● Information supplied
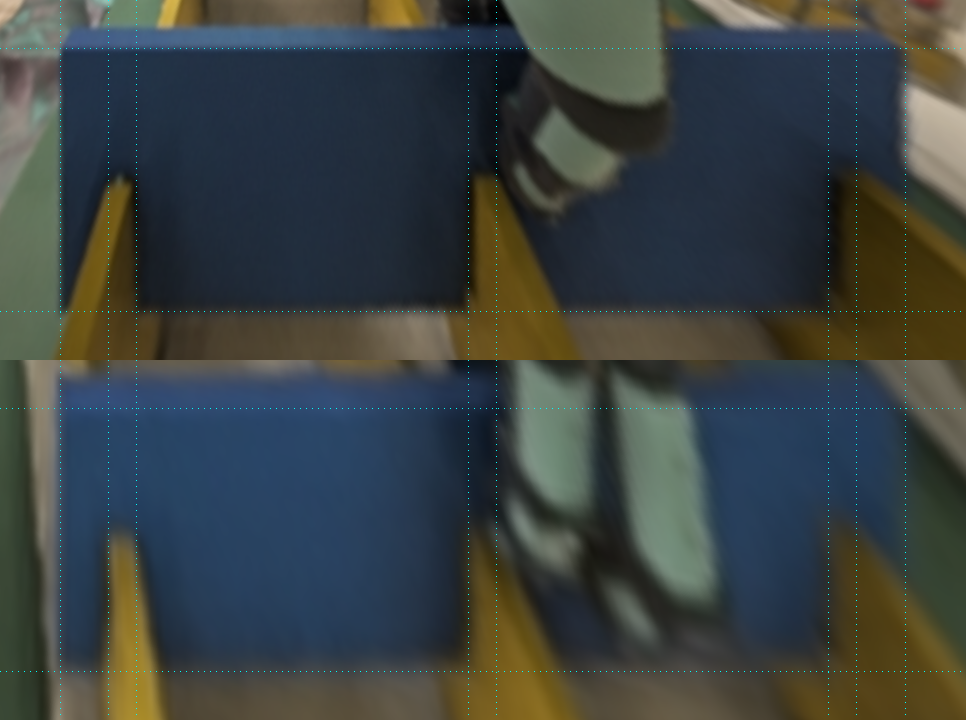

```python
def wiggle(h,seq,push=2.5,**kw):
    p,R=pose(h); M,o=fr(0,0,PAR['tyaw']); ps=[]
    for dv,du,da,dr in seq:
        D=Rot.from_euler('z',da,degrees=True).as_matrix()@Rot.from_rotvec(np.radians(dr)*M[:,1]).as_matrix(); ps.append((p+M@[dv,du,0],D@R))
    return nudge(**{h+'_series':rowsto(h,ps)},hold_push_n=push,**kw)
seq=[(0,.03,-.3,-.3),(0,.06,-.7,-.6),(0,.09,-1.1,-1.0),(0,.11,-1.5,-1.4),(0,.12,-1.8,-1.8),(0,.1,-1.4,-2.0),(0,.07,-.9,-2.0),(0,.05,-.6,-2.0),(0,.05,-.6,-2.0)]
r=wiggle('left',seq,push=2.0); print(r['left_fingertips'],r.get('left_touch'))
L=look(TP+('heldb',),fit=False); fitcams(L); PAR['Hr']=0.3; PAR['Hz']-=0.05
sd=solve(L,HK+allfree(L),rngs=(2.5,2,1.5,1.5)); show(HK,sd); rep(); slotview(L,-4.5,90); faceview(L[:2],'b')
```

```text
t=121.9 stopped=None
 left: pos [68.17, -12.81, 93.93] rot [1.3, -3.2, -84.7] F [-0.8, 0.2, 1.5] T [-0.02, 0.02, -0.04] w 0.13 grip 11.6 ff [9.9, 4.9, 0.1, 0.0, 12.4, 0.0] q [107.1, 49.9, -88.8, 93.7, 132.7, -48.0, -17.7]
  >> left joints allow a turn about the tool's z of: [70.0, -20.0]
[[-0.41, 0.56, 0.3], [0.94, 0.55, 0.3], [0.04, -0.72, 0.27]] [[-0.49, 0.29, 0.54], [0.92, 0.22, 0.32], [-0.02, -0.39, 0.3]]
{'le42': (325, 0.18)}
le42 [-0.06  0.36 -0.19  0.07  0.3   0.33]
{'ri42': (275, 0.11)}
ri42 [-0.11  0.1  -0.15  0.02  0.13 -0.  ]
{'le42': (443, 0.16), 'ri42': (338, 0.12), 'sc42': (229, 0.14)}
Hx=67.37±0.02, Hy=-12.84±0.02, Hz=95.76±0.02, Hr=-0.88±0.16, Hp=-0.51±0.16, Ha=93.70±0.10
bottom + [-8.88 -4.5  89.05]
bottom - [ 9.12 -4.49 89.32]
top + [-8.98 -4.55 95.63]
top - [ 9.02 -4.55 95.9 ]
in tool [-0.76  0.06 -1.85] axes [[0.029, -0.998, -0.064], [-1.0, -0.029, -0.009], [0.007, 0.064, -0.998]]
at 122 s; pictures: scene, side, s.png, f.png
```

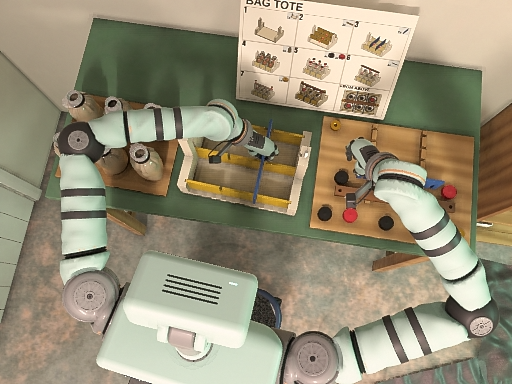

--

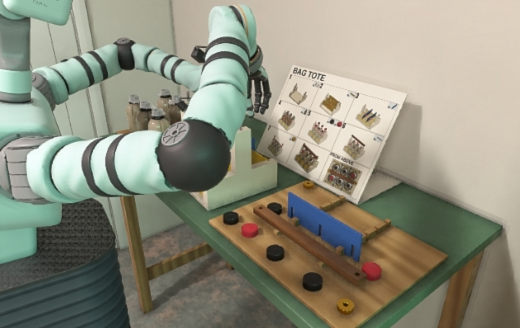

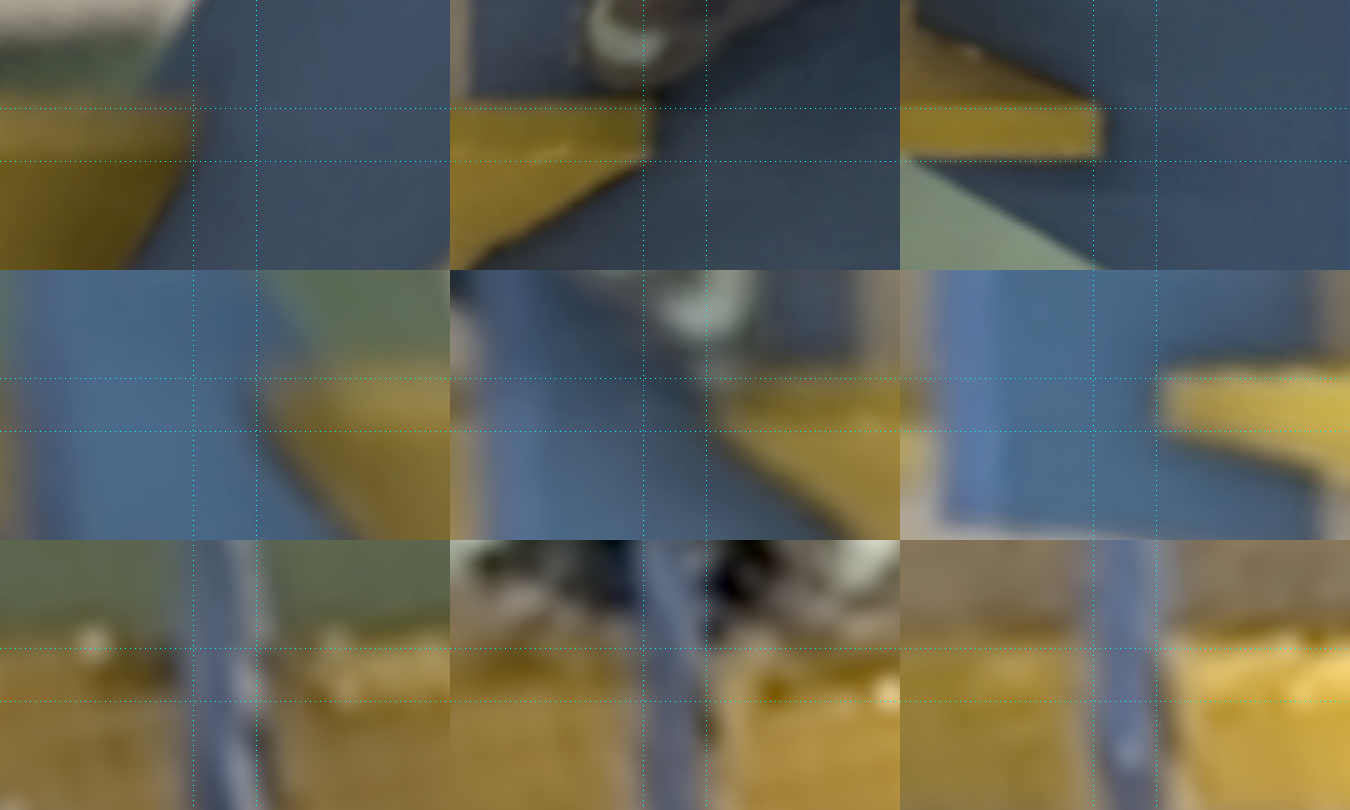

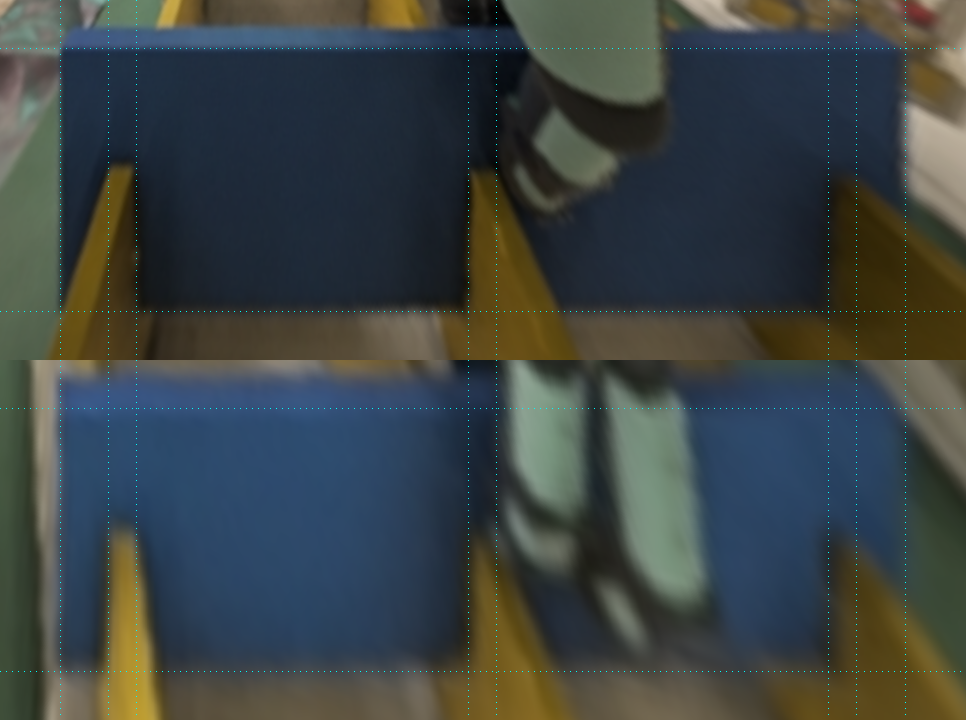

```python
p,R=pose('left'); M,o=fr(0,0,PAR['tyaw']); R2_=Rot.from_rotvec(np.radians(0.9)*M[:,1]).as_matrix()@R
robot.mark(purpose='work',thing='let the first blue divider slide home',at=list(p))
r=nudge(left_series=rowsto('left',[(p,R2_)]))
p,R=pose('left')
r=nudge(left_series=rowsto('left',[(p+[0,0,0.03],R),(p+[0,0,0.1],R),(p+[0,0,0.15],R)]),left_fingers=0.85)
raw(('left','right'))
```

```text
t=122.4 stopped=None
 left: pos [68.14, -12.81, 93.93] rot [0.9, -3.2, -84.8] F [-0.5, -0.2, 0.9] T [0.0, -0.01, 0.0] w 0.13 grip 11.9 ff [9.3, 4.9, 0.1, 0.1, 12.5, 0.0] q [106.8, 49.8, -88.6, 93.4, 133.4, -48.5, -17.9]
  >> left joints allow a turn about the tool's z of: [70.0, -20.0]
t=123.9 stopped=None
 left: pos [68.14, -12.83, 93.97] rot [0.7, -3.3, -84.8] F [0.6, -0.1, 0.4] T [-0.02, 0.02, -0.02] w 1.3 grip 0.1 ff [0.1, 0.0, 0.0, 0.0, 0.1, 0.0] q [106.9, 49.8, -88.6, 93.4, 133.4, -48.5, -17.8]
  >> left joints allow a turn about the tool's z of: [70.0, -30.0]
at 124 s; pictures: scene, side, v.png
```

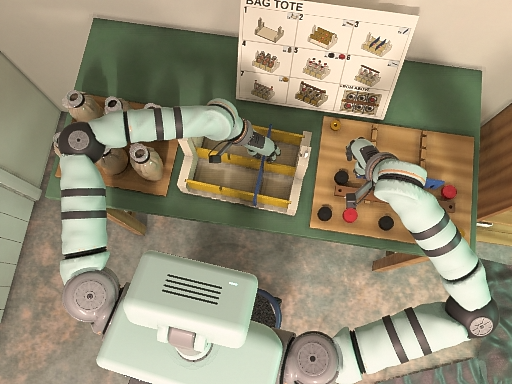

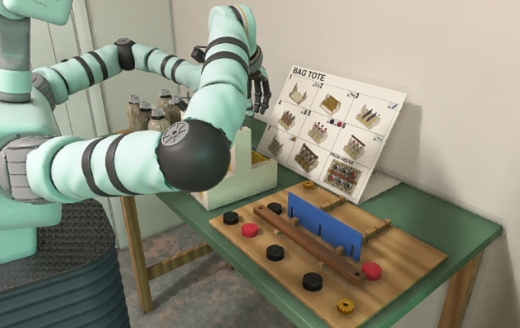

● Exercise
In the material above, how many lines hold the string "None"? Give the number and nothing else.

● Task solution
3